在轨装配涉及方案设计、在轨操控和地面验证3个部分,而与核心功能对应的使能技术分别为系统架构、装配机器人/控制技术/接口技术和建模/仿真/测试技术。已有的国内外在轨装配项目已经部分验证了相应的关键技术,然而其走向实用仍有较长的技术发展路线。
表2 在轨装配基本能力需求Table 2 Set of basic capabilities for in-space assembly missions
在轨装配的顶层系统设计对于任务的成功至关重要。大型空间结构的模块化设计一方面可以降低制造成本和发射成本,另一方面也可以降低装配任务的规划难度,使空间结构更有可能地向大规模扩展;合理划分空间结构的网格结构,利用拓扑优化技术使大型空间结构具备最优工程结构设计,在尽可能减少发射质量的情况下使其具备足够的结构强度;优化设计模块单元构型,使其方便装配,同时应当从方便机器人操作的角度对单元的抓持点、安装方式及安装接口等进行优化设计;合理的装配序列对提高装配效率、降低装配成本有重要作用,应当充分利用优化技术,既考虑结构本身安装顺序的合理性,又同时考虑安装机器人的能耗,对大型桁架中模块及零部件的安装给出最优的安装序列。模块及接口的通用化、装配效率及经济效益等是实现在轨装配工程化应用的关键,综上,模块化技术研究内容包括:
1) 大型空间结构模块化系统设计技术。
2) 空间结构网格划分与拓扑优化技术。
3) 模块单元构型设计与优化技术。
4) 即插即用接口设计与优化技术。
5) 大型桁架模块化装配序列生成技术。
机器人是实现在轨服务的核心关键技术,其自主化、智能化直接影响在轨装配的成功率、效率和安全性等多个方面。因此,为完成复杂的装配任务,装配机器人需要具备认知、学习、精细/柔顺操作及大范围移动等能力。由于发射质量的限制和空间大型结构的装配需求,需要质量轻但工作范围大的机器人系统完成对空间大型结构的操作任务;在具体执行操作如针对模块的搬运/固定、零部件安装/拆卸等任务时,一般需要不同的末端执行器执行精细操作,因此需要设计多功能且灵巧度高的末端执行器,同时需要可以方便快速地更换执行器;空间状况比较复杂,不一定时刻有良好的视觉条件,需要机器人能够具备多样的测量和感知方式,在降低对工作环境要求的同时能够提升整体测量精度;机器人在执行安装任务时,如果移动精度低,可能会造成模块单元之间的碰撞,使安装任务失败,因此需要在尽可能提高机器人移动精度的情况下同时开发柔顺控制技术以避免末端接触力过大,保证机器人安装过程的安全;完成大型空间结构装配时,往往需要多个机器人协调配合,完成安装后还需要多个机器人辅助空间大型结构完成定向或轨道转移任务;综上,机器人技术的研究内容包括:
1) 轻质大范围工作机器人系统设计技术。
2) 多功能灵巧末端执行器设计与快速更换技术。
3) 多模式测量与认知技术。
4) 装配机器人精确移动与柔顺控制技术。
5) 多装配机器人协同操作分布式规划与控制技术。
地面模拟装配技术主要用于完成对在轨装配的方案评估、任务仿真、性能评估及健康管理等。
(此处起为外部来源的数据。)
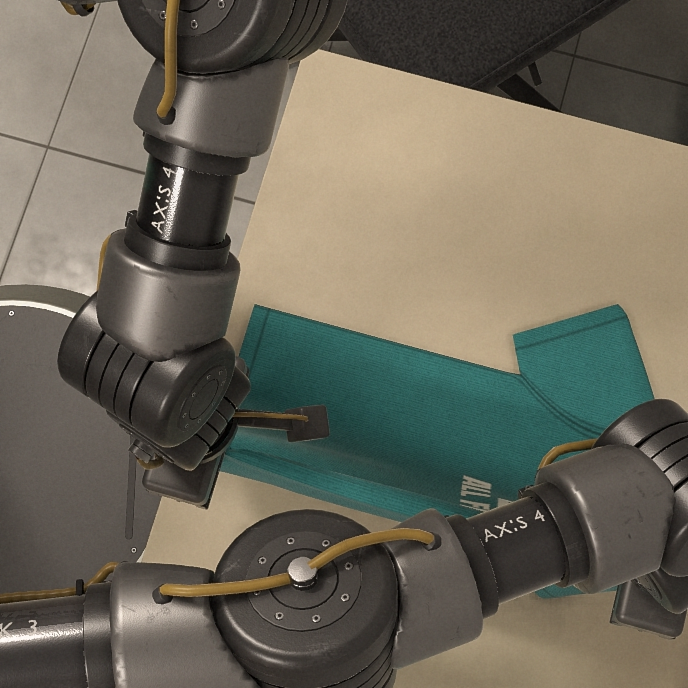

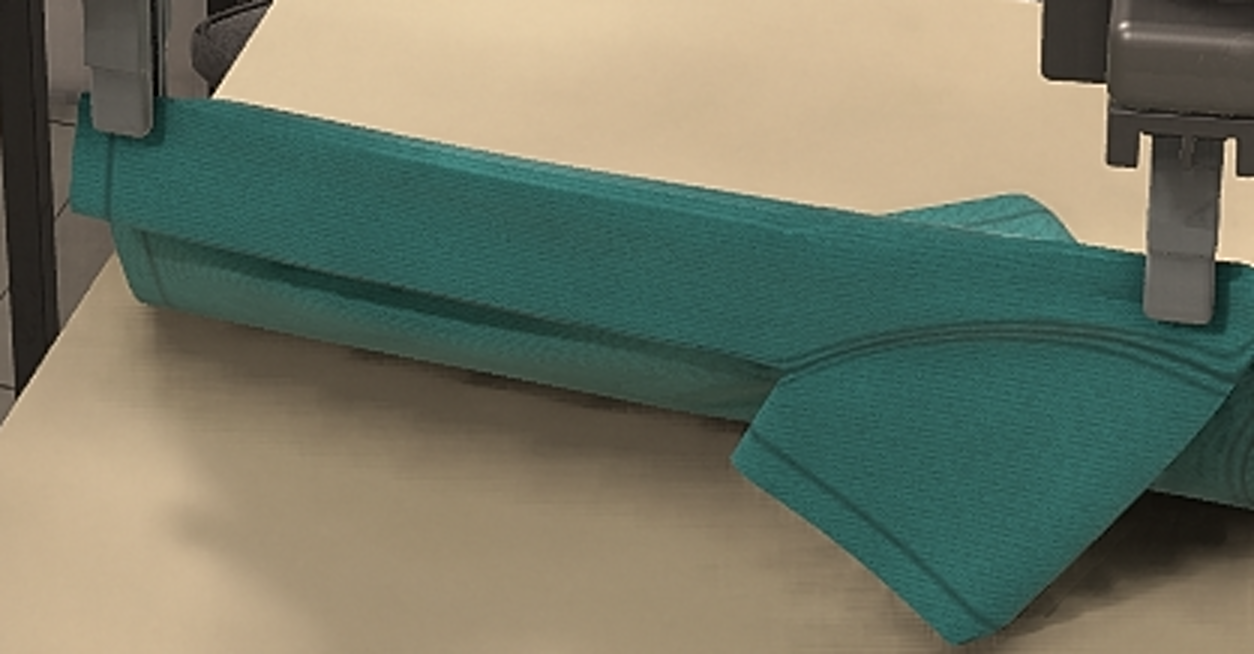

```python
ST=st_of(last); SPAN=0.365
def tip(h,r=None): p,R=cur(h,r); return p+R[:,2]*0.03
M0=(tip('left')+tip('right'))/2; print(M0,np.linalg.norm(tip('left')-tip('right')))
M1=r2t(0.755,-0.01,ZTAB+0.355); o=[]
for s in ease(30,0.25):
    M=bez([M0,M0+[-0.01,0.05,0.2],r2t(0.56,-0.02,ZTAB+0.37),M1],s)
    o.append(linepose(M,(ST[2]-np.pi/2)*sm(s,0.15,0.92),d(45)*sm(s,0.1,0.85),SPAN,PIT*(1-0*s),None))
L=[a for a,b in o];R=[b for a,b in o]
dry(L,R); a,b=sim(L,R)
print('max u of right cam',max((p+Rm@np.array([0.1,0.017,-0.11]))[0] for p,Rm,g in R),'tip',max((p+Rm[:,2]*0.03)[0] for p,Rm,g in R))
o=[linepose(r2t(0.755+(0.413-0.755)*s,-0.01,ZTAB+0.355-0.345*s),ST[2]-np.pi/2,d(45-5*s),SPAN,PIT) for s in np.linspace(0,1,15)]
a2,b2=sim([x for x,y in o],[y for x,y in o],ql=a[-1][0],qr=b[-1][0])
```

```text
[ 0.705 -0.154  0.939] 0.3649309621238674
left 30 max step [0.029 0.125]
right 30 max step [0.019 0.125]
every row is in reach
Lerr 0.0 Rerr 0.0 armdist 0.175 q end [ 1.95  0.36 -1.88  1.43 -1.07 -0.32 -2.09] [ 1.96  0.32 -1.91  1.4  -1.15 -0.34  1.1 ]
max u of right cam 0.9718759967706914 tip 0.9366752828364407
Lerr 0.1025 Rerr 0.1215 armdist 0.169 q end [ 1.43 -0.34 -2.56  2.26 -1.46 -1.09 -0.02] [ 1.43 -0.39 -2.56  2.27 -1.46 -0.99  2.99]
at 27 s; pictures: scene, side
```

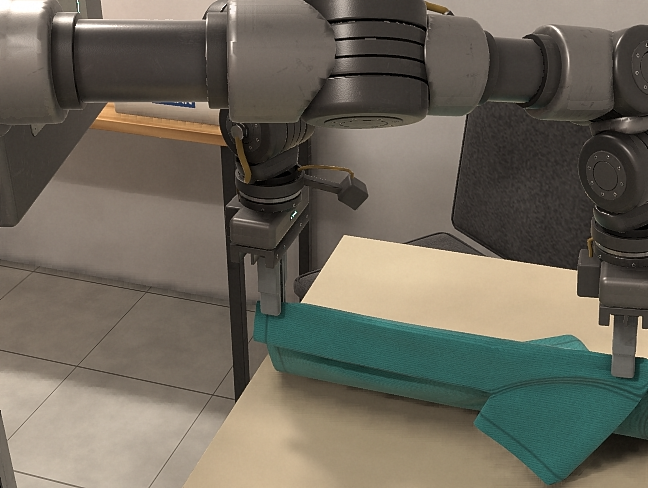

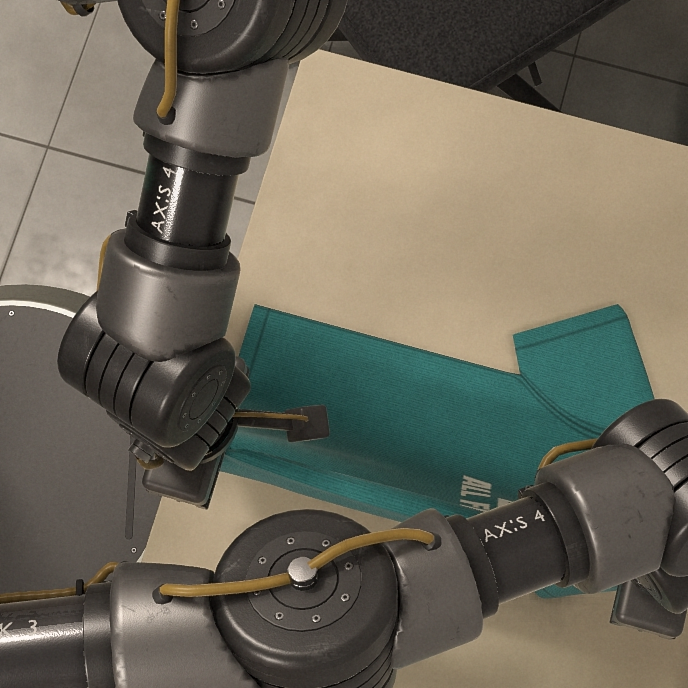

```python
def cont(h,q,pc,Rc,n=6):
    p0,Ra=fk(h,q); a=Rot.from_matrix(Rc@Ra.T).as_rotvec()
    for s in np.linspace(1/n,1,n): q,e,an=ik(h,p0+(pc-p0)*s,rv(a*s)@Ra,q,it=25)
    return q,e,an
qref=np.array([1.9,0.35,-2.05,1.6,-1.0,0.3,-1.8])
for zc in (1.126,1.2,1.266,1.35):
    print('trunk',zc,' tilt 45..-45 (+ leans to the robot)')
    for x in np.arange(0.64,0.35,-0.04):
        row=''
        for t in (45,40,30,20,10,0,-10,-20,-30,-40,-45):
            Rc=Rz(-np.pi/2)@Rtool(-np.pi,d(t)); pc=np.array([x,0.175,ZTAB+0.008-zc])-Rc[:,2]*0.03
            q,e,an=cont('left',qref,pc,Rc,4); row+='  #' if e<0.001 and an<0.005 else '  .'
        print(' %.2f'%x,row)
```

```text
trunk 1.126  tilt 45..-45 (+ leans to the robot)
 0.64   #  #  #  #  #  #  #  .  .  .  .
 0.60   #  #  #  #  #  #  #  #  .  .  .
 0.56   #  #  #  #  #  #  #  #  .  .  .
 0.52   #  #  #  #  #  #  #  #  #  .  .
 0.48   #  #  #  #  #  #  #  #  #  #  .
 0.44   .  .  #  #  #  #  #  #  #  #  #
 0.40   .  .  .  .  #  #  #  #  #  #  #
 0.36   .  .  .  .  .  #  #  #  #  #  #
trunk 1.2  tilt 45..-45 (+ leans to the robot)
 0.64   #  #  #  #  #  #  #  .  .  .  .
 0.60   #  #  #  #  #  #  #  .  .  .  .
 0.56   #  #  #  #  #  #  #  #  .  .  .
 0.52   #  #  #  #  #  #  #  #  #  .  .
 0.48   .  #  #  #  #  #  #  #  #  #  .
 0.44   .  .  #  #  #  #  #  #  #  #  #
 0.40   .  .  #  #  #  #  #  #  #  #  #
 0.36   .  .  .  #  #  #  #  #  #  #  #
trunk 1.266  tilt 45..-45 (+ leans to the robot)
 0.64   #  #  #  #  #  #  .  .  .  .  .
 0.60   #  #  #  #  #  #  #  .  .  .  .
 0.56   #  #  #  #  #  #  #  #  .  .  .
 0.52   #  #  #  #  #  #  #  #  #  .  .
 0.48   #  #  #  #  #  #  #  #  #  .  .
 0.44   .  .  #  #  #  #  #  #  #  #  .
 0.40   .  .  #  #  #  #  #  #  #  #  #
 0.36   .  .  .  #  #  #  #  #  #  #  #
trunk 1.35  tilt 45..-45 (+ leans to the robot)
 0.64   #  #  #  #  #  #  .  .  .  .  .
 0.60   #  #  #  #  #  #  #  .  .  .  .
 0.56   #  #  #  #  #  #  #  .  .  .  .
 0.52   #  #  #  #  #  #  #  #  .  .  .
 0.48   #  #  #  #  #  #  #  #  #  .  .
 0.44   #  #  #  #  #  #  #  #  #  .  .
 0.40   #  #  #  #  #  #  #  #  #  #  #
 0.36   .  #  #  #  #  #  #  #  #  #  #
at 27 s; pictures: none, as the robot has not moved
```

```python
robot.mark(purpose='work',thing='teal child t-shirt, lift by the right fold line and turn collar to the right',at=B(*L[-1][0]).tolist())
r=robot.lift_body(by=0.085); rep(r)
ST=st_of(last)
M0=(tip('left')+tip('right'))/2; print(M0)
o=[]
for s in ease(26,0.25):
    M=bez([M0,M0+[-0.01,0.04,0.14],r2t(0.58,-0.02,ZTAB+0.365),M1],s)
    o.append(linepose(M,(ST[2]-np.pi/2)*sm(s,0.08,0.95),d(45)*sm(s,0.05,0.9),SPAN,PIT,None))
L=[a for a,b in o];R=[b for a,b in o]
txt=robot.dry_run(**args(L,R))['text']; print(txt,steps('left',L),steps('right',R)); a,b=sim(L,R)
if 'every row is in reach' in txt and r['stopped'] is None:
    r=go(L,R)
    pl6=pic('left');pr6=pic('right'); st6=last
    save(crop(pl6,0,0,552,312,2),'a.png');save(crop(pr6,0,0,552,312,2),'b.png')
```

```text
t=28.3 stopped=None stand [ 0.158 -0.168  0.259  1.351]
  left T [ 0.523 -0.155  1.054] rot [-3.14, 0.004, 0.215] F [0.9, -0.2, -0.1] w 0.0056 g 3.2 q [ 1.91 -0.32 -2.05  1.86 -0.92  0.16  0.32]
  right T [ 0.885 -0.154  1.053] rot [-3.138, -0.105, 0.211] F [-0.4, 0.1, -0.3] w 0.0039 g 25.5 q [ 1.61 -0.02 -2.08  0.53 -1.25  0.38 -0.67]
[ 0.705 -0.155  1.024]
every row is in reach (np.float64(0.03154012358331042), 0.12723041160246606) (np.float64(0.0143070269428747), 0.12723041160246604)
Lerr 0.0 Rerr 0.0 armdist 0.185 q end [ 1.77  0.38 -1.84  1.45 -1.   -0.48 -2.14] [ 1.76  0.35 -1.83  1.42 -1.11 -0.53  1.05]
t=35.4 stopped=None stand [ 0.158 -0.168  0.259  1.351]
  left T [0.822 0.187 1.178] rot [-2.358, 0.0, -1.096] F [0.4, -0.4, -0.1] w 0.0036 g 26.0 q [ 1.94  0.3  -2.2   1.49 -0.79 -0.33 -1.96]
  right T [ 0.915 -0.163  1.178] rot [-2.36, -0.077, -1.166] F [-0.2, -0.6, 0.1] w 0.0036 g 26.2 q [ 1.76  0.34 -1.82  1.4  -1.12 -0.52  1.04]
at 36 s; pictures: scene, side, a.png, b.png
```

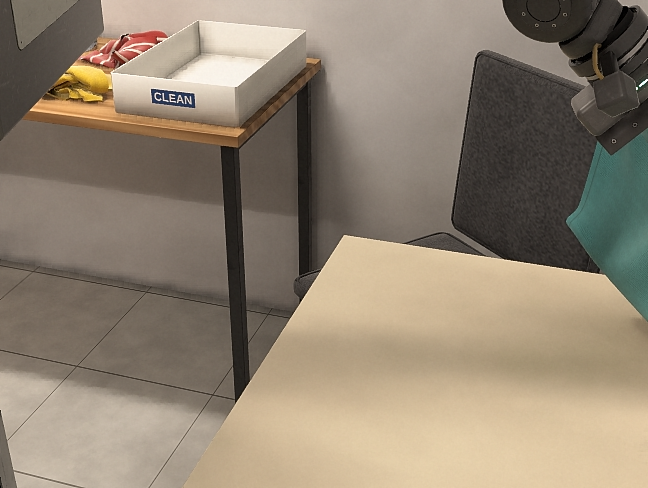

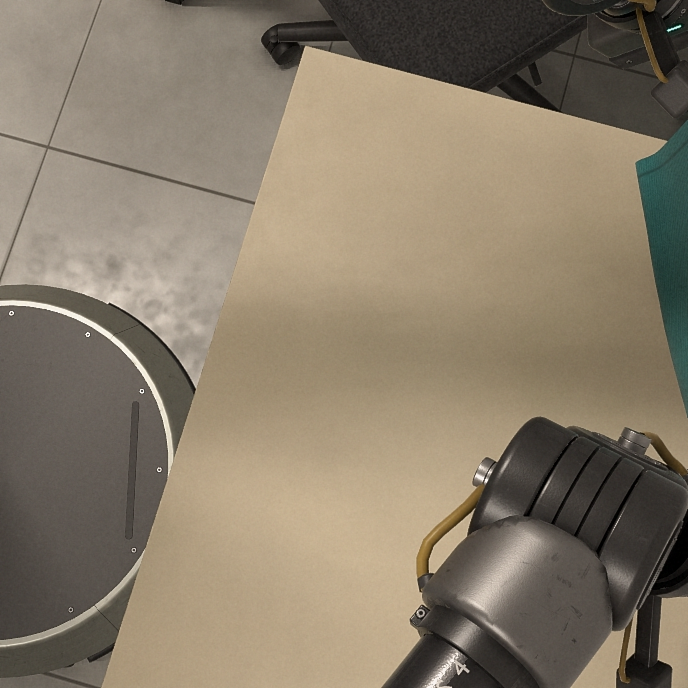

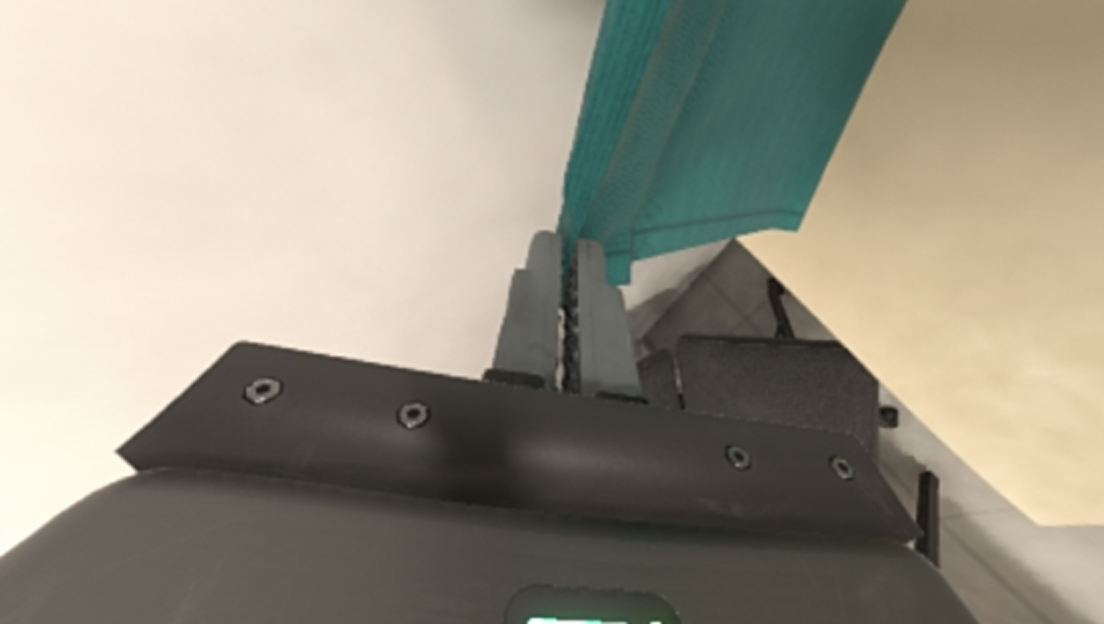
需要对在轨装配任务进行充分的仿真模拟,对任务的可行性进行评估,同时在仿真系统内不断优化来降低后续验证成本;对装配机器人的执行动作进行充分的地面试验并完成校验,降低制造安装误差对机器人操作精度的影响;对装配对象完成充分的性能评估,保证模块单元和其装配后整体结构的强度;利用地面模拟的平行验证系统,对其中涉及到序列规划、装配动作控制和分布式规划控制等技术进行验证,并将地面试验结果与数字仿真系统进行平行交叉校验,验证方案及其他技术的可行性和准确性;综上,地面模拟装配技术部分的研究内容包括:
1) 在轨装配任务仿真与优化技术。
2) 装配机器人协同训练与校验技术。
3) 装配对象性能评估与健康管理技术。
4) 在轨装配与地面模拟的平行验证技术。
在轨装配技术的未来发展充满了机遇与挑战。近年来,与在轨装配相关的新材料、新技术、新理论不断涌现。在轨3D打印技术、增材制造/快速成型技术、结合新材料的智能结构技术、柔性机器人技术以及人工智能技术是在轨装配任务的未来发展方向。3D打印技术可以利用金属或塑料等在轨打印出所需零部件,在DARPA和NASA资助下,TUI/Firmamentum公司拟利用3D打印技术实现在轨制造大型卫星组件(桁架和反射镜等)[82]。增材制造/快速成型技术利用星体上本身具有的材料制造装配任务所需零部件[89-90],这样可以大幅降低任务的发射质量,新兴的制造技术使空间装配的可能性大为提升[91]。此外,通过在结构中集成新材料,形成智能结构作为传感器和驱动器,使结构具有除了承载、传力、连接等功能外,还有自感知、自诊断、自驱动、自修复等能力,从而更好地适应外界环境的变化[92],可显著提升未来大型空间结构的性能。采用软材料或柔性材料加工而成的软体机器人具有可连续变形的特点,理论上具有无限自由度,在人机交互、柔顺操作和狭小空间作业具有巨大优势[93-94],适合在未来大型空间结构装配过程中执行狭小空间的精细操作任务;人工智能技术在语义识别、无人驾驶及智能机器人等领域的发展突飞猛进,将在未来在轨装配任务中扮演重要角色,例如可以利用人工智能技术在机器人执行装配任务时增强目标检测和灵巧操作过程中的图像识别能力等。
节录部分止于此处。